Medications That Increase Fall Risk
Several common drug classes prescribed to older adults raise the odds of falling. Antidepressants carry the strongest association, increasing fall risk by about 68% compared to non-use. Antipsychotic medications raise risk by roughly 59%, and benzodiazepines (commonly prescribed for anxiety or sleep) by about 57%. Sedatives and sleep aids increase risk by nearly 50%. Even blood pressure medications and anti-inflammatory painkillers show a modest but measurable increase.
The mechanisms vary by drug. Some cause drowsiness or confusion. Others trigger drops in blood pressure when standing up, producing dizziness at exactly the wrong moment. One class deserves special attention: SSRIs, a widely prescribed type of antidepressant, have been linked to a 3.9% reduction in bone mineral density at the hip. So these drugs don’t just make falls more likely; they may also make the bones less able to survive them.
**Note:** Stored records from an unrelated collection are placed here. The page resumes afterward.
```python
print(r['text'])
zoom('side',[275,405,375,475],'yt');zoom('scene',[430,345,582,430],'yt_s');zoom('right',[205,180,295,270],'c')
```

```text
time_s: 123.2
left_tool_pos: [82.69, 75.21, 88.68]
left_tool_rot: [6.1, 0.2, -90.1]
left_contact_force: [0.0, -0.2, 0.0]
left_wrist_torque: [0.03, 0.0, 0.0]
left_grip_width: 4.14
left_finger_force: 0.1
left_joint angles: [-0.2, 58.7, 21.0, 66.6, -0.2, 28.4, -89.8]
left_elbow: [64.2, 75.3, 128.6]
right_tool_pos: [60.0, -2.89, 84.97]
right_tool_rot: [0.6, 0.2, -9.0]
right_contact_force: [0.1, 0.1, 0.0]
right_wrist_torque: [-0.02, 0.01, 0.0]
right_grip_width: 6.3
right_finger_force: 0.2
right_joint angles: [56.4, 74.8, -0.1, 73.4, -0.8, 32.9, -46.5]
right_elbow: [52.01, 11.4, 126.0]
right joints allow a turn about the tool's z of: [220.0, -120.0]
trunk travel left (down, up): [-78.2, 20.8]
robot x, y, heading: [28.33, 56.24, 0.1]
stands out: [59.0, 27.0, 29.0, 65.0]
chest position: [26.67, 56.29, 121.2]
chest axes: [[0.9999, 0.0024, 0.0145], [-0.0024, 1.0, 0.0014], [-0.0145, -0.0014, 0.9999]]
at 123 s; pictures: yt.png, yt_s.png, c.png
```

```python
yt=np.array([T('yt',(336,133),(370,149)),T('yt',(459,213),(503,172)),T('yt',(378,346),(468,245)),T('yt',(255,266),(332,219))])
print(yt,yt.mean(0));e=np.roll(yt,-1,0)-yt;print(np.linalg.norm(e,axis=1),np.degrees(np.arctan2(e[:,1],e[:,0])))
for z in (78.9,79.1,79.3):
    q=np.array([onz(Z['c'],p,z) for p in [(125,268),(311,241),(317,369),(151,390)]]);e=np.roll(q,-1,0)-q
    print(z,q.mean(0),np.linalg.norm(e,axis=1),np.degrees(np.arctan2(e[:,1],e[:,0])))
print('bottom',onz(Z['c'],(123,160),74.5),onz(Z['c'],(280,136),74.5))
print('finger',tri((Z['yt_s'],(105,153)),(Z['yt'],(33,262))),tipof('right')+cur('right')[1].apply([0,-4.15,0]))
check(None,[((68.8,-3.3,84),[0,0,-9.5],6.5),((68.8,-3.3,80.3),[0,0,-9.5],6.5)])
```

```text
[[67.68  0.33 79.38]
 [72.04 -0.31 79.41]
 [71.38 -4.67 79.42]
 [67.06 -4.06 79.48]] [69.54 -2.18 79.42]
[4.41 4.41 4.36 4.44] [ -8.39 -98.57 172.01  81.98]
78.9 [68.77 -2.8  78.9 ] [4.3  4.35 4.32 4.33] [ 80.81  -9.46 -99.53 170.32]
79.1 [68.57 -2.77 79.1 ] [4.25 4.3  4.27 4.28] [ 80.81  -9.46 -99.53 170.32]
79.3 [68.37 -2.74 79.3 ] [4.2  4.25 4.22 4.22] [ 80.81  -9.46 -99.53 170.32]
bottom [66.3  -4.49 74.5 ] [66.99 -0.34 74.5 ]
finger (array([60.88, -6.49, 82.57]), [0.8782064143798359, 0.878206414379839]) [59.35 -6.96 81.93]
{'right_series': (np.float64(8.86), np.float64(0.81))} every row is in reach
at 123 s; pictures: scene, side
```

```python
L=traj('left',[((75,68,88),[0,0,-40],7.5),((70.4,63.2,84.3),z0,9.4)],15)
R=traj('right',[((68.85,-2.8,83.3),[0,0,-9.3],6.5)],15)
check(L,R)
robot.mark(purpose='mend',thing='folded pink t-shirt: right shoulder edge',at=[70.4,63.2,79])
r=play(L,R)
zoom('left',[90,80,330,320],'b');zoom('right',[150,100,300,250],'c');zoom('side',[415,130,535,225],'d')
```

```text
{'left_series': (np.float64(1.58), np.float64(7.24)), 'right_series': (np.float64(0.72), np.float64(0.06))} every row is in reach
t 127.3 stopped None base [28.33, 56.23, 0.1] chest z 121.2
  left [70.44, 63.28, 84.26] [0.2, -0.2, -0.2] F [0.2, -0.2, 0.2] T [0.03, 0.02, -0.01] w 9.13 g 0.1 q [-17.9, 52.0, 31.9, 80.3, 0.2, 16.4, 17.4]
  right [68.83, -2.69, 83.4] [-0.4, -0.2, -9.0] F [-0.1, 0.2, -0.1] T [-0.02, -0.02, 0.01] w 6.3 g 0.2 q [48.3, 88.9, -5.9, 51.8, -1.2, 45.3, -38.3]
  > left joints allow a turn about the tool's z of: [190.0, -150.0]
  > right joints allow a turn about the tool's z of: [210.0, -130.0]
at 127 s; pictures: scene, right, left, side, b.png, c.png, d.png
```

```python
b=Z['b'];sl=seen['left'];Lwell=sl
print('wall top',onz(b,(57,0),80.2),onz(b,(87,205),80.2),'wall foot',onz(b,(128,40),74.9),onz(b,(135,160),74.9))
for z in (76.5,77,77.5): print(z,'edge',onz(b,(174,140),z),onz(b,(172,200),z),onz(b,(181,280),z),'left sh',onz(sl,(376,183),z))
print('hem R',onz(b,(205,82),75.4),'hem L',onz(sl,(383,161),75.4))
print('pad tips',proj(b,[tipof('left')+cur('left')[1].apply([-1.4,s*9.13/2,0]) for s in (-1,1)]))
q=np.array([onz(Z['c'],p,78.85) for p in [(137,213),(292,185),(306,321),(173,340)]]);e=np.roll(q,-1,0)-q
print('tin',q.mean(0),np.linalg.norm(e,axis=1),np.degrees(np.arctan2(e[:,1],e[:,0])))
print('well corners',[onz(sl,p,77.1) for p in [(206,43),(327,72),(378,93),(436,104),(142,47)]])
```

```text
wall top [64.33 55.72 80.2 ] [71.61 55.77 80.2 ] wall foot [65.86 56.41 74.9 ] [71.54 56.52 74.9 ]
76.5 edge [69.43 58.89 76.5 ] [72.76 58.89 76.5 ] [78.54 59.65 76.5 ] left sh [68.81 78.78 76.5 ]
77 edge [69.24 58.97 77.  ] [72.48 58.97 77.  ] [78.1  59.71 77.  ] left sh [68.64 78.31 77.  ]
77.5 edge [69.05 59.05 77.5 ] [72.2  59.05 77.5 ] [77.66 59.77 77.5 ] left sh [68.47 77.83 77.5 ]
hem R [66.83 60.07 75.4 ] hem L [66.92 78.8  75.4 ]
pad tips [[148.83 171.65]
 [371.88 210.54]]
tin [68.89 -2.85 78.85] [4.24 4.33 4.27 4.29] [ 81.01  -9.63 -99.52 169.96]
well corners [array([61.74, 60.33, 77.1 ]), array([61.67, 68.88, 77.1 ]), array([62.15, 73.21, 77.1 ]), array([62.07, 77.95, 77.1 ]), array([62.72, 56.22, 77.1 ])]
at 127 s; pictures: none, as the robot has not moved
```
Vitamin D and the Nutrition Connection
Vitamin D plays a central role in keeping bones dense because it regulates how the body absorbs and uses calcium. But its importance for older adults goes beyond bone. Vitamin D also supports muscle function, balance, and cognitive sharpness, all of which affect fall risk. Supplementation has been shown to reduce both falls and fractures in elderly patients. Many older adults are deficient, particularly those who spend limited time outdoors or live in northern latitudes, and those with the lowest levels face worse outcomes if they do fracture a hip.
Household Hazards That Trigger Falls
Most hip fractures in older adults result from low-energy falls, the kind that happen at home during routine activities. The National Institute on Aging identifies several common culprits: loose throw rugs and area rugs that slide underfoot, electrical cords crossing walking paths, clutter on floors and stairs (books, shoes, clothing), and slippery tile or hardwood surfaces without non-slip strips. These hazards are easy to overlook but straightforward to fix, and removing them is one of the most effective ways to prevent a fracture.
Why Hip Fractures Are So Dangerous
A hip fracture isn’t just a broken bone. For older adults, it often triggers a cascade of complications that can be life-threatening. The overall one-year mortality rate is about 21%, but the risk climbs sharply with age. For people in their 60s, one-year mortality after a hip fracture is around 2%. By ages 80 to 89, it rises to nearly 23%, and for those 90 and older, it reaches 28%.
The danger comes less from the fracture itself than from what follows. Surgery and extended immobility increase the risk of blood clots, pneumonia, and pressure sores. Many patients never regain their previous level of mobility or independence. The forced inactivity accelerates the muscle loss and bone thinning that caused the fracture in the first place, creating a vicious cycle that can be difficult to escape.